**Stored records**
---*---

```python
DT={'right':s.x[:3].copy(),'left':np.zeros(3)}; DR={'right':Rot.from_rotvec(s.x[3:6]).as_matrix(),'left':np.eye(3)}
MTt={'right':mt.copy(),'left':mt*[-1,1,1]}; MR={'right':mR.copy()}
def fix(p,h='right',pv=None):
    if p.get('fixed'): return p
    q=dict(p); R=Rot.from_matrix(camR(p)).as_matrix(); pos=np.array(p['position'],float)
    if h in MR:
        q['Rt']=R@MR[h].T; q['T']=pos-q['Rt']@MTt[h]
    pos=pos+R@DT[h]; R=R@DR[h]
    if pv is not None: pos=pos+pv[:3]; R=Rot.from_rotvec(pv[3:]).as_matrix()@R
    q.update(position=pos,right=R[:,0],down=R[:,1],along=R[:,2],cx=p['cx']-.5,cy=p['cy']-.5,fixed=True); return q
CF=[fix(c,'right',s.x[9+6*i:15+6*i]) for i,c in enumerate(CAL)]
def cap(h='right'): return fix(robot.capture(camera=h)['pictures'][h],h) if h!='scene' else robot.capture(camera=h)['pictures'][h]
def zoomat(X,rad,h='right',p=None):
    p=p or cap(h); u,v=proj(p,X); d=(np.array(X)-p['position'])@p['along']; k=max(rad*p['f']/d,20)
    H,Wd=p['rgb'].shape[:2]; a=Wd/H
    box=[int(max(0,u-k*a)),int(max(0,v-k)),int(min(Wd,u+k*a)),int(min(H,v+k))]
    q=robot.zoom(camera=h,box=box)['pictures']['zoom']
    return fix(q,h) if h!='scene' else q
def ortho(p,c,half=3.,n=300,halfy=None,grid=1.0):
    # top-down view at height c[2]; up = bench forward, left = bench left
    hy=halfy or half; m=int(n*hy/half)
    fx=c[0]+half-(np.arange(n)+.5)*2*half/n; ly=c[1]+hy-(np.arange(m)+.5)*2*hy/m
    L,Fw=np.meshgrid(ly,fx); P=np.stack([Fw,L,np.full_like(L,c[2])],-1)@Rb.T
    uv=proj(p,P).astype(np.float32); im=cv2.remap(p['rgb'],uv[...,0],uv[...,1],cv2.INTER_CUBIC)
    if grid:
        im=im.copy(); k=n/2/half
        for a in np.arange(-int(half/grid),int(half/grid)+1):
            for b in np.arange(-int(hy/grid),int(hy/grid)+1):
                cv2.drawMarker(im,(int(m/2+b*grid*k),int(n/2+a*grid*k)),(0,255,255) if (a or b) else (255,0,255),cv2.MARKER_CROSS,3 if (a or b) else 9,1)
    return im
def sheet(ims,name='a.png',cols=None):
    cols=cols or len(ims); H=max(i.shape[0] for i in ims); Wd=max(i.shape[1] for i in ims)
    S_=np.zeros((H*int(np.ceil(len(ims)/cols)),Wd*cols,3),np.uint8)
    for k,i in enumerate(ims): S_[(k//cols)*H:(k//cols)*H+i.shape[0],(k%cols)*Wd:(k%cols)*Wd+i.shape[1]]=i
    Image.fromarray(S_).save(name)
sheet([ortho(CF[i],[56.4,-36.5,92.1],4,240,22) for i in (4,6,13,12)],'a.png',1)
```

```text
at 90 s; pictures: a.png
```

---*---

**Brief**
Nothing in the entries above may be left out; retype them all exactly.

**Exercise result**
```python
DT={'right':s.x[:3].copy(),'left':np.zeros(3)}; DR={'right':Rot.from_rotvec(s.x[3:6]).as_matrix(),'left':np.eye(3)}
MTt={'right':mt.copy(),'left':mt*[-1,1,1]}; MR={'right':mR.copy()}
def fix(p,h='right',pv=None):
    if p.get('fixed'): return p
    q=dict(p); R=Rot.from_matrix(camR(p)).as_matrix(); pos=np.array(p['position'],float)
    if h in MR:
        q['Rt']=R@MR[h].T; q['T']=pos-q['Rt']@MTt[h]
    pos=pos+R@DT[h]; R=R@DR[h]
    if pv is not None: pos=pos+pv[:3]; R=Rot.from_rotvec(pv[3:]).as_matrix()@R
    q.update(position=pos,right=R[:,0],down=R[:,1],along=R[:,2],cx=p['cx']-.5,cy=p['cy']-.5,fixed=True); return q
CF=[fix(c,'right',s.x[9+6*i:15+6*i]) for i,c in enumerate(CAL)]
def cap(h='right'): return fix(robot.capture(camera=h)['pictures'][h],h) if h!='scene' else robot.capture(camera=h)['pictures'][h]
def zoomat(X,rad,h='right',p=None):
    p=p or cap(h); u,v=proj(p,X); d=(np.array(X)-p['position'])@p['along']; k=max(rad*p['f']/d,20)
    H,Wd=p['rgb'].shape[:2]; a=Wd/H
    box=[int(max(0,u-k*a)),int(max(0,v-k)),int(min(Wd,u+k*a)),int(min(H,v+k))]
    q=robot.zoom(camera=h,box=box)['pictures']['zoom']
    return fix(q,h) if h!='scene' else q
def ortho(p,c,half=3.,n=300,halfy=None,grid=1.0):
    # top-down view at height c[2]; up = bench forward, left = bench left
    hy=halfy or half; m=int(n*hy/half)
    fx=c[0]+half-(np.arange(n)+.5)*2*half/n; ly=c[1]+hy-(np.arange(m)+.5)*2*hy/m
    L,Fw=np.meshgrid(ly,fx); P=np.stack([Fw,L,np.full_like(L,c[2])],-1)@Rb.T
    uv=proj(p,P).astype(np.float32); im=cv2.remap(p['rgb'],uv[...,0],uv[...,1],cv2.INTER_CUBIC)
    if grid:
        im=im.copy(); k=n/2/half
        for a in np.arange(-int(half/grid),int(half/grid)+1):
            for b in np.arange(-int(hy/grid),int(hy/grid)+1):
                cv2.drawMarker(im,(int(m/2+b*grid*k),int(n/2+a*grid*k)),(0,255,255) if (a or b) else (255,0,255),cv2.MARKER_CROSS,3 if (a or b) else 9,1)
    return im
def sheet(ims,name='a.png',cols=None):
    cols=cols or len(ims); H=max(i.shape[0] for i in ims); Wd=max(i.shape[1] for i in ims)
    S_=np.zeros((H*int(np.ceil(len(ims)/cols)),Wd*cols,3),np.uint8)
    for k,i in enumerate(ims): S_[(k//cols)*H:(k//cols)*H+i.shape[0],(k%cols)*Wd:(k%cols)*Wd+i.shape[1]]=i
    Image.fromarray(S_).save(name)
sheet([ortho(CF[i],[56.4,-36.5,92.1],4,240,22) for i in (4,6,13,12)],'a.png',1)
```

```text
at 90 s; pictures: a.png
```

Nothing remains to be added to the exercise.